6. Ainsi que l'a relevé le tribunal, si Mme B... soutient sans autre précision que " les élus n'ont pas été suffisamment informés " il ressort des pièces du dossier et notamment de la délibération en litige que la suppression de 28 postes budgétaires listés, dont 15 étaient occupés et 13 vacants, a été rendue nécessaire par des difficultés financières liées notamment à la diminution de ses recettes fiscales et à la perte de concessions aéroportuaires et portuaires. Ainsi, alors que la délibération litigieuse a été adoptée à l'unanimité des membres élus présents et énonce avec une précision suffisante les considérations budgétaires et financières justifiant la suppression des postes, il ne ressort pas des pièces du dossier que les membres de l'assemblée générale de la CCI de La Réunion n'auraient pas bénéficié d'une information suffisante, ni d'ailleurs qu'une insuffisance d'information aurait en l'espèce été susceptible d'exercer une influence sur le sens de la délibération.
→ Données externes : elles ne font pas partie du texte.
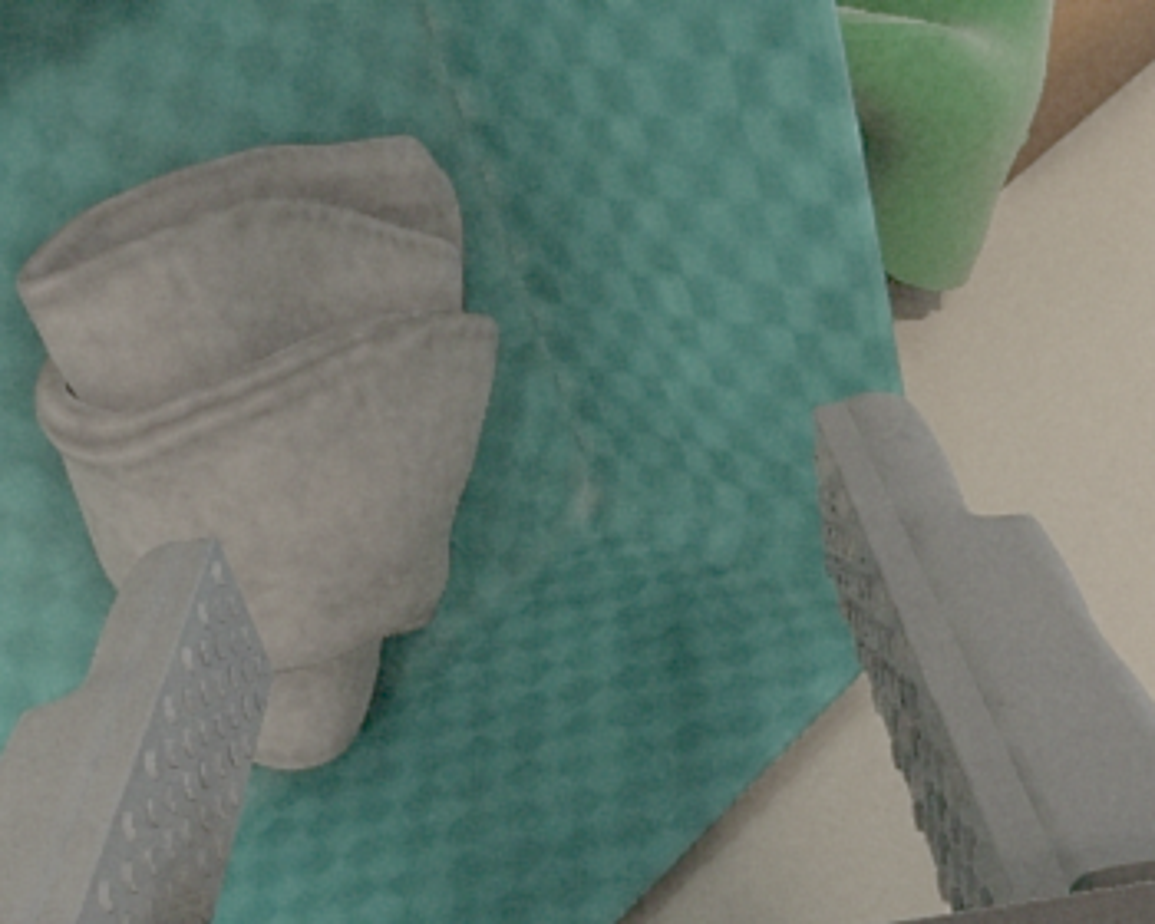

Par suite, le moyen tiré d'un vice de procédure doit être écarté.
7. En deuxième lieu, aux termes de l'article 432-12 du code pénal : " Le fait, par une personne dépositaire de l'autorité publique ou chargée d'une mission de service public ou par une personne investie d'un mandat électif public, de prendre, recevoir ou conserver, directement ou indirectement, un intérêt de nature à compromettre son impartialité, son indépendance ou son objectivité dans une entreprise ou dans une opération dont elle a, au moment de l'acte, en tout ou partie, la charge d'assurer la surveillance, l'administration, la liquidation ou le paiement, est puni de cinq ans d'emprisonnement et d'une amende de 500 000 €, dont le montant peut être porté au double du produit tiré de l'infraction (...) ". Le juge administratif est compétent pour examiner la légalité des décisions d'une autorité administrative au regard des dispositions de l'article 432-12 du code pénal. Le délit prévu par ces dispositions peut être caractérisé par la prise d'un intérêt matériel ou moral, direct ou indirect.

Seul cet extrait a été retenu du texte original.